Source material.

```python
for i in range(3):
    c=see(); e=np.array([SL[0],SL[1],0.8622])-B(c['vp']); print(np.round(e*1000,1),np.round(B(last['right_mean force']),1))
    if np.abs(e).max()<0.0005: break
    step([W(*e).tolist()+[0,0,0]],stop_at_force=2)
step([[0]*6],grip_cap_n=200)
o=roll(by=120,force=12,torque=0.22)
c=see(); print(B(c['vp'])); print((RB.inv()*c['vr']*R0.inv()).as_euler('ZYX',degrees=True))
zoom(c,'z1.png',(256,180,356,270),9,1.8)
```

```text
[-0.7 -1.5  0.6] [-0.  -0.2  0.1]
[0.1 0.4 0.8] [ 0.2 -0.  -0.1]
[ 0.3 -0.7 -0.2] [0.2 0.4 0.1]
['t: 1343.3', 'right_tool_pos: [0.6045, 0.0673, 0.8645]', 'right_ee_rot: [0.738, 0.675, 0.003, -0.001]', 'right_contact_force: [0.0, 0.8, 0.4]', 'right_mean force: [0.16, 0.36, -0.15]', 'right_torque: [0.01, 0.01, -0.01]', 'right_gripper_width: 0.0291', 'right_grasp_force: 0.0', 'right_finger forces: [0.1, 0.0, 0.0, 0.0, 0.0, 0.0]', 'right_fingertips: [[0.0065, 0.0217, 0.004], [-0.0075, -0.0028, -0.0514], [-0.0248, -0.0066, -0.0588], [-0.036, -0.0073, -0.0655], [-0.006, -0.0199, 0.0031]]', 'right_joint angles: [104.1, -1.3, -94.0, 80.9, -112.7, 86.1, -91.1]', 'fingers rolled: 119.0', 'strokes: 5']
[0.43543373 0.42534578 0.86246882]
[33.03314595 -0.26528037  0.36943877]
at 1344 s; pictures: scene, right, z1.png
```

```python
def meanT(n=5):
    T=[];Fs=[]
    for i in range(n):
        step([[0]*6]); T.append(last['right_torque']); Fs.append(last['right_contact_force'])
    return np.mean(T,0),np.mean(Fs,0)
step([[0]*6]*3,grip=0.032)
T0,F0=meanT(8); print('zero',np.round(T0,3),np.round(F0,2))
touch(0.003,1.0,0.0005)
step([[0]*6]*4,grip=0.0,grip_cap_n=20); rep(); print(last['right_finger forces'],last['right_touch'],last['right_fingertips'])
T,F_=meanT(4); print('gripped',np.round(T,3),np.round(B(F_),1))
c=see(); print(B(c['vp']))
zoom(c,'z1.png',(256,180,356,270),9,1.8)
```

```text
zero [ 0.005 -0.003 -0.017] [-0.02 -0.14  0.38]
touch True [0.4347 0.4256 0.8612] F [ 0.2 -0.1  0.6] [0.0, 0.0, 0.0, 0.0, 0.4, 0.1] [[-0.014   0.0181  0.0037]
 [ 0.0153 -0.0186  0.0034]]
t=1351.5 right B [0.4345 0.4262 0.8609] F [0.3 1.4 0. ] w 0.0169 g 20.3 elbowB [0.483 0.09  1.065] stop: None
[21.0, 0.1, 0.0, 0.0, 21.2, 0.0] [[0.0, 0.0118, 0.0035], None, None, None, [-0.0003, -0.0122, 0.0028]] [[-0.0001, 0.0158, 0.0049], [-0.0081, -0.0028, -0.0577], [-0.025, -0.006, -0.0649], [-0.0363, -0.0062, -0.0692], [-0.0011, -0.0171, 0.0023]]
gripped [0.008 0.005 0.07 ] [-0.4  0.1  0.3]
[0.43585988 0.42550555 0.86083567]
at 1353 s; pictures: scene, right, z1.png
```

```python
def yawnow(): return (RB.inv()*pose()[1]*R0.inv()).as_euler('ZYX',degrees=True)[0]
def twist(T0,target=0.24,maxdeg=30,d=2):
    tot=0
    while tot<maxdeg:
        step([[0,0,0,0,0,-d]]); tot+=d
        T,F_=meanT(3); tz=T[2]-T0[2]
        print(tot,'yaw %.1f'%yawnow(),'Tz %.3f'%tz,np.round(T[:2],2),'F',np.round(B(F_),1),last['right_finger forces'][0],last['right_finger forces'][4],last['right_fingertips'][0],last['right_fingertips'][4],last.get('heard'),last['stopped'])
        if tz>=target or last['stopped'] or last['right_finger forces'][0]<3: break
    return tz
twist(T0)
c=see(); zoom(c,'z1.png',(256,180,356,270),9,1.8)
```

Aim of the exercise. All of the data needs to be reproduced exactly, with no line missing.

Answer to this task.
```python
for i in range(3):
    c=see(); e=np.array([SL[0],SL[1],0.8622])-B(c['vp']); print(np.round(e*1000,1),np.round(B(last['right_mean force']),1))
    if np.abs(e).max()<0.0005: break
    step([W(*e).tolist()+[0,0,0]],stop_at_force=2)
step([[0]*6],grip_cap_n=200)
o=roll(by=120,force=12,torque=0.22)
c=see(); print(B(c['vp'])); print((RB.inv()*c['vr']*R0.inv()).as_euler('ZYX',degrees=True))
zoom(c,'z1.png',(256,180,356,270),9,1.8)
```

```text
[-0.7 -1.5  0.6] [-0.  -0.2  0.1]
[0.1 0.4 0.8] [ 0.2 -0.  -0.1]
[ 0.3 -0.7 -0.2] [0.2 0.4 0.1]
['t: 1343.3', 'right_tool_pos: [0.6045, 0.0673, 0.8645]', 'right_ee_rot: [0.738, 0.675, 0.003, -0.001]', 'right_contact_force: [0.0, 0.8, 0.4]', 'right_mean force: [0.16, 0.36, -0.15]', 'right_torque: [0.01, 0.01, -0.01]', 'right_gripper_width: 0.0291', 'right_grasp_force: 0.0', 'right_finger forces: [0.1, 0.0, 0.0, 0.0, 0.0, 0.0]', 'right_fingertips: [[0.0065, 0.0217, 0.004], [-0.0075, -0.0028, -0.0514], [-0.0248, -0.0066, -0.0588], [-0.036, -0.0073, -0.0655], [-0.006, -0.0199, 0.0031]]', 'right_joint angles: [104.1, -1.3, -94.0, 80.9, -112.7, 86.1, -91.1]', 'fingers rolled: 119.0', 'strokes: 5']
[0.43543373 0.42534578 0.86246882]
[33.03314595 -0.26528037  0.36943877]
at 1344 s; pictures: scene, right, z1.png
```

```python
def meanT(n=5):
    T=[];Fs=[]
    for i in range(n):
        step([[0]*6]); T.append(last['right_torque']); Fs.append(last['right_contact_force'])
    return np.mean(T,0),np.mean(Fs,0)
step([[0]*6]*3,grip=0.032)
T0,F0=meanT(8); print('zero',np.round(T0,3),np.round(F0,2))
touch(0.003,1.0,0.0005)
step([[0]*6]*4,grip=0.0,grip_cap_n=20); rep(); print(last['right_finger forces'],last['right_touch'],last['right_fingertips'])
T,F_=meanT(4); print('gripped',np.round(T,3),np.round(B(F_),1))
c=see(); print(B(c['vp']))
zoom(c,'z1.png',(256,180,356,270),9,1.8)
```

```text
zero [ 0.005 -0.003 -0.017] [-0.02 -0.14  0.38]
touch True [0.4347 0.4256 0.8612] F [ 0.2 -0.1  0.6] [0.0, 0.0, 0.0, 0.0, 0.4, 0.1] [[-0.014   0.0181  0.0037]
 [ 0.0153 -0.0186  0.0034]]
t=1351.5 right B [0.4345 0.4262 0.8609] F [0.3 1.4 0. ] w 0.0169 g 20.3 elbowB [0.483 0.09  1.065] stop: None
[21.0, 0.1, 0.0, 0.0, 21.2, 0.0] [[0.0, 0.0118, 0.0035], None, None, None, [-0.0003, -0.0122, 0.0028]] [[-0.0001, 0.0158, 0.0049], [-0.0081, -0.0028, -0.0577], [-0.025, -0.006, -0.0649], [-0.0363, -0.0062, -0.0692], [-0.0011, -0.0171, 0.0023]]
gripped [0.008 0.005 0.07 ] [-0.4  0.1  0.3]
[0.43585988 0.42550555 0.86083567]
at 1353 s; pictures: scene, right, z1.png
```

```python
def yawnow(): return (RB.inv()*pose()[1]*R0.inv()).as_euler('ZYX',degrees=True)[0]
def twist(T0,target=0.24,maxdeg=30,d=2):
    tot=0
    while tot<maxdeg:
        step([[0,0,0,0,0,-d]]); tot+=d
        T,F_=meanT(3); tz=T[2]-T0[2]
        print(tot,'yaw %.1f'%yawnow(),'Tz %.3f'%tz,np.round(T[:2],2),'F',np.round(B(F_),1),last['right_finger forces'][0],last['right_finger forces'][4],last['right_fingertips'][0],last['right_fingertips'][4],last.get('heard'),last['stopped'])
        if tz>=target or last['stopped'] or last['right_finger forces'][0]<3: break
    return tz
twist(T0)
c=see(); zoom(c,'z1.png',(256,180,356,270),9,1.8)
```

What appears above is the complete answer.